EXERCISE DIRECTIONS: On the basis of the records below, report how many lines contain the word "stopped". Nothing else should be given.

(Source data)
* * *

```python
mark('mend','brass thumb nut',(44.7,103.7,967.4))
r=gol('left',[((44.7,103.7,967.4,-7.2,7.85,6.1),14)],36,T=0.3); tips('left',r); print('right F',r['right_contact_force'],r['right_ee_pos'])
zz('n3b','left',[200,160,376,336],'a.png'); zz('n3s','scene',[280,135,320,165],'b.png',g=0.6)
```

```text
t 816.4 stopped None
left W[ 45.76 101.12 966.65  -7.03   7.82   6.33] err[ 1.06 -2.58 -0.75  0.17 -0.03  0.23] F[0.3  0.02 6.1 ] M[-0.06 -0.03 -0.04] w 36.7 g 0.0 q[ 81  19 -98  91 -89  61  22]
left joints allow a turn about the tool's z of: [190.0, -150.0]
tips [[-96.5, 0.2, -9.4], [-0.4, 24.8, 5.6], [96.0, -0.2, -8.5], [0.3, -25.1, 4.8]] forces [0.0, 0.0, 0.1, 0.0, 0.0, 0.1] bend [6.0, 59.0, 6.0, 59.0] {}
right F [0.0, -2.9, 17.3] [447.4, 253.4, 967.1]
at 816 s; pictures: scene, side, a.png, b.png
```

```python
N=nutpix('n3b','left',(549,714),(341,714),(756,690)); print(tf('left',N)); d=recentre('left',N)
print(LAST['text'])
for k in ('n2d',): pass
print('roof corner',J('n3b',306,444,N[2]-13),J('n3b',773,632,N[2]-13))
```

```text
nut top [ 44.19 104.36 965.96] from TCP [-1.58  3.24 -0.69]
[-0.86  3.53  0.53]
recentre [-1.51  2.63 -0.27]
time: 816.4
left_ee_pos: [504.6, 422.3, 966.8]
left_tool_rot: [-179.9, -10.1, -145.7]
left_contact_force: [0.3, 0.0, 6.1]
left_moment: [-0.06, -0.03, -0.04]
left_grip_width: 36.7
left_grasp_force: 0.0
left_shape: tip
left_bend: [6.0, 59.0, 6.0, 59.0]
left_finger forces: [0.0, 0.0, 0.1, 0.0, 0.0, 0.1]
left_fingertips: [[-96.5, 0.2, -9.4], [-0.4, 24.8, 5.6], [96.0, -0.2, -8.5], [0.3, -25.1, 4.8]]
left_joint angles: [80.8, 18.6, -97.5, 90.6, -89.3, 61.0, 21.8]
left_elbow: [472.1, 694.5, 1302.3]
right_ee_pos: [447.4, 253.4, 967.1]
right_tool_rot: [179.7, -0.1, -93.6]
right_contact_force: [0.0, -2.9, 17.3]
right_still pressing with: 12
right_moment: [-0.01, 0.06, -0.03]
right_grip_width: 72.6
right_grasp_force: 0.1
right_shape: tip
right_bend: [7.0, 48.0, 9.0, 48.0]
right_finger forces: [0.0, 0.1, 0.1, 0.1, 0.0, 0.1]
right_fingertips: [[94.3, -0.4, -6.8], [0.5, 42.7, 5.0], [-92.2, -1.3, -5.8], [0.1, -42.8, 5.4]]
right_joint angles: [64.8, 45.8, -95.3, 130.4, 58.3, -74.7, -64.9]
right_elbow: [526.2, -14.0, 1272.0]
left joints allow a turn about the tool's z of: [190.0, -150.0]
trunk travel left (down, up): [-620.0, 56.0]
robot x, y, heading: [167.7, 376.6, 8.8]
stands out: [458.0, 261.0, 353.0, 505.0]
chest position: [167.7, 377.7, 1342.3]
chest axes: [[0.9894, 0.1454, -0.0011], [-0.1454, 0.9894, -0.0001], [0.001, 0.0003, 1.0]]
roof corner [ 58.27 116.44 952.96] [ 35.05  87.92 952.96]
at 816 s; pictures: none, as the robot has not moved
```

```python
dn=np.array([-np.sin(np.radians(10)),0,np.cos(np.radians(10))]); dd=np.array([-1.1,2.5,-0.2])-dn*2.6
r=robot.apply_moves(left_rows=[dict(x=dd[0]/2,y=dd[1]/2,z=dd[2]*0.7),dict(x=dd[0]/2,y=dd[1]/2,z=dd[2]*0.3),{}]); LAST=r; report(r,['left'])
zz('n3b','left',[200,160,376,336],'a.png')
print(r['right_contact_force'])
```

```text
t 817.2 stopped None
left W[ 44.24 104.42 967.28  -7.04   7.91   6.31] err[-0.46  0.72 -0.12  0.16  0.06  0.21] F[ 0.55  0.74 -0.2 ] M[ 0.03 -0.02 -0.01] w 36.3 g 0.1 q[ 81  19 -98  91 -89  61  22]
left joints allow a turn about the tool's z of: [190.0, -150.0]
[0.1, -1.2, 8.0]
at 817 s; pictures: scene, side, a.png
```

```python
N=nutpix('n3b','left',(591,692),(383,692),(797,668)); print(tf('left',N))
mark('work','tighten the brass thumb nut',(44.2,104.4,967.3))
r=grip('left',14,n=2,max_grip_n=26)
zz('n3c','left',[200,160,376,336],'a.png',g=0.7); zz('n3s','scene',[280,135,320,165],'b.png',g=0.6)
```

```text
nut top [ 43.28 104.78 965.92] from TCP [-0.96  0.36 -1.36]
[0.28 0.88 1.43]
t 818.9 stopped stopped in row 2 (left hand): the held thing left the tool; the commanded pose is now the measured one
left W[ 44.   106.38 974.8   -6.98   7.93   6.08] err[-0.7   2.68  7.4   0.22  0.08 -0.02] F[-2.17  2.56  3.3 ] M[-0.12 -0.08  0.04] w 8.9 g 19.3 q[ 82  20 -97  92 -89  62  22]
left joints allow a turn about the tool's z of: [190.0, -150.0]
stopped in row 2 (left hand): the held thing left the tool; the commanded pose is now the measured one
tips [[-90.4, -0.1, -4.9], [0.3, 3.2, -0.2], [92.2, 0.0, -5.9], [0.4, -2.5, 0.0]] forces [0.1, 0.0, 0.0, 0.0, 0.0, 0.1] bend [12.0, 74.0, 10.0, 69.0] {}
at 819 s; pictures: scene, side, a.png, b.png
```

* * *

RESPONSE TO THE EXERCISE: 4